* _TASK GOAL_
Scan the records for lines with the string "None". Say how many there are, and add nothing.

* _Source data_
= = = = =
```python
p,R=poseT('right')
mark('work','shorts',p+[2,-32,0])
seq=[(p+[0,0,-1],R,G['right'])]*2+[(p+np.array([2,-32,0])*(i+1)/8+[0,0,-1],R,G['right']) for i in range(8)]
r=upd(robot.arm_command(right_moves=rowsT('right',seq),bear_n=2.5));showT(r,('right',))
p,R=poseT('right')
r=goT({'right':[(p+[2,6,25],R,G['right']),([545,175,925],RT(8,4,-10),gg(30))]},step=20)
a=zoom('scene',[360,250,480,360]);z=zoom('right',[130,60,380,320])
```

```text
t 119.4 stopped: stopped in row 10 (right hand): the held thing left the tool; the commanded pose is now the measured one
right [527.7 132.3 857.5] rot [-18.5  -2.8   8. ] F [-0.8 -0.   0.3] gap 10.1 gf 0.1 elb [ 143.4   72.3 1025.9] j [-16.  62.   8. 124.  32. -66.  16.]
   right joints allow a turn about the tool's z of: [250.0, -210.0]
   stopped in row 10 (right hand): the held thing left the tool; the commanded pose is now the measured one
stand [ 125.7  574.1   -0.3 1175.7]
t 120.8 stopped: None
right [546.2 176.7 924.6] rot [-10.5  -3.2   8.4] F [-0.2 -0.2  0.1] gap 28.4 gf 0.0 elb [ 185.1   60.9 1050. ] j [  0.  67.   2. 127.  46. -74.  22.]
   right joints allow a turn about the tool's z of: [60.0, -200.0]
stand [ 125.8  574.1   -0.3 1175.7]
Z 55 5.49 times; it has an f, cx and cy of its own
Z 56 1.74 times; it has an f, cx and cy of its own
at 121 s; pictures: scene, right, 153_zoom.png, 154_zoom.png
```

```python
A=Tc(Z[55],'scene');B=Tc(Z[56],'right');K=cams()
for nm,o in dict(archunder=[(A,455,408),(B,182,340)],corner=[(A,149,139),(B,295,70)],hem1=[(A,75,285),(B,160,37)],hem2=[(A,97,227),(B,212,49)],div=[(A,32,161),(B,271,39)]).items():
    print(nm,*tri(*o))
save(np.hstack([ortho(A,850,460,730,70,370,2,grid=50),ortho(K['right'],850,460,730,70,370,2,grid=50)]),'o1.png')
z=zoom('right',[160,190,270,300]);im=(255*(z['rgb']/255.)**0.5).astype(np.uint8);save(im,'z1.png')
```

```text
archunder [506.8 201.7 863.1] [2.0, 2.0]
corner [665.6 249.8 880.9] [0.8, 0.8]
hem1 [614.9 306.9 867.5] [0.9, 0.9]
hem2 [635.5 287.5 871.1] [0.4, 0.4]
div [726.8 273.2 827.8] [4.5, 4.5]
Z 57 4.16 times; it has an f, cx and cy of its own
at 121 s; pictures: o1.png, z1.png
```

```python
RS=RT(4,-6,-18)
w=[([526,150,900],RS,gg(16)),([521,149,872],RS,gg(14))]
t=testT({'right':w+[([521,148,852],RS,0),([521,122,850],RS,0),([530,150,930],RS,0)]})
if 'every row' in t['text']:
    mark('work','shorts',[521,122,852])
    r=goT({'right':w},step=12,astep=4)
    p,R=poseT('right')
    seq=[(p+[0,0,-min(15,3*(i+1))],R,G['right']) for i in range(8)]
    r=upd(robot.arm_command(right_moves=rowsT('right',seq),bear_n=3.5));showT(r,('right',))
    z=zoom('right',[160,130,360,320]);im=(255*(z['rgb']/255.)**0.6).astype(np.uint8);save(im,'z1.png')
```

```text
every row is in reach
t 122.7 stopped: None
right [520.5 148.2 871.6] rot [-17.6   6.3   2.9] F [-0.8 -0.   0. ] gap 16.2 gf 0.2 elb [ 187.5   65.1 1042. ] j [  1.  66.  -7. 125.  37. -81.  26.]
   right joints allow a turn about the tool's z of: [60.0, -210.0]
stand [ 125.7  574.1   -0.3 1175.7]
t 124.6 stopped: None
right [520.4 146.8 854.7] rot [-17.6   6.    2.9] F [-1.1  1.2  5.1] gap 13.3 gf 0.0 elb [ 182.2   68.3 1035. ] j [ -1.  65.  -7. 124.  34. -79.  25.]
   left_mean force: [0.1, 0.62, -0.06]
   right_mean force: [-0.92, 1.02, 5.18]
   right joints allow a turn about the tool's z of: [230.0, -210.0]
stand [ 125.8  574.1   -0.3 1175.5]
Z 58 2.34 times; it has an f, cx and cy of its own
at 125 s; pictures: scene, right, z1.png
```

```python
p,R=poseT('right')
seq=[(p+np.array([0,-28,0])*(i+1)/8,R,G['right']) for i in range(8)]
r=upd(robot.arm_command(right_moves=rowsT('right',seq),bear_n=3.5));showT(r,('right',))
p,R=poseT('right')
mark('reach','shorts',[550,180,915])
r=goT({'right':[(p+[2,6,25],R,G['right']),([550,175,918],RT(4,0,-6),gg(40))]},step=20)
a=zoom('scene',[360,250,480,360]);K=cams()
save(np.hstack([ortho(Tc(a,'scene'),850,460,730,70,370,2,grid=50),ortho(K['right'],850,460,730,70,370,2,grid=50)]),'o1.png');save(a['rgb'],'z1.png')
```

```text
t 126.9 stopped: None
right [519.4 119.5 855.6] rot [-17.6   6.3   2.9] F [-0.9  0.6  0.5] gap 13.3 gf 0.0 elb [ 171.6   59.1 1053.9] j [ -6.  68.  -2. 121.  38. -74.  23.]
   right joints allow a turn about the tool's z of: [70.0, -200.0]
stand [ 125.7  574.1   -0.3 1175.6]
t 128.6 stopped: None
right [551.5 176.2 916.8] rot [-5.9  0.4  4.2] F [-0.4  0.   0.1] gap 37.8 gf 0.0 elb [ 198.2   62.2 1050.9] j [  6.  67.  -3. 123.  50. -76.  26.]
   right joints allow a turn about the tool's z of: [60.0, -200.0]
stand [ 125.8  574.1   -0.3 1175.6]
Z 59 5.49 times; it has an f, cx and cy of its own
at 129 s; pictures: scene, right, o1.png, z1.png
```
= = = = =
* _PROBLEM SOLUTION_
5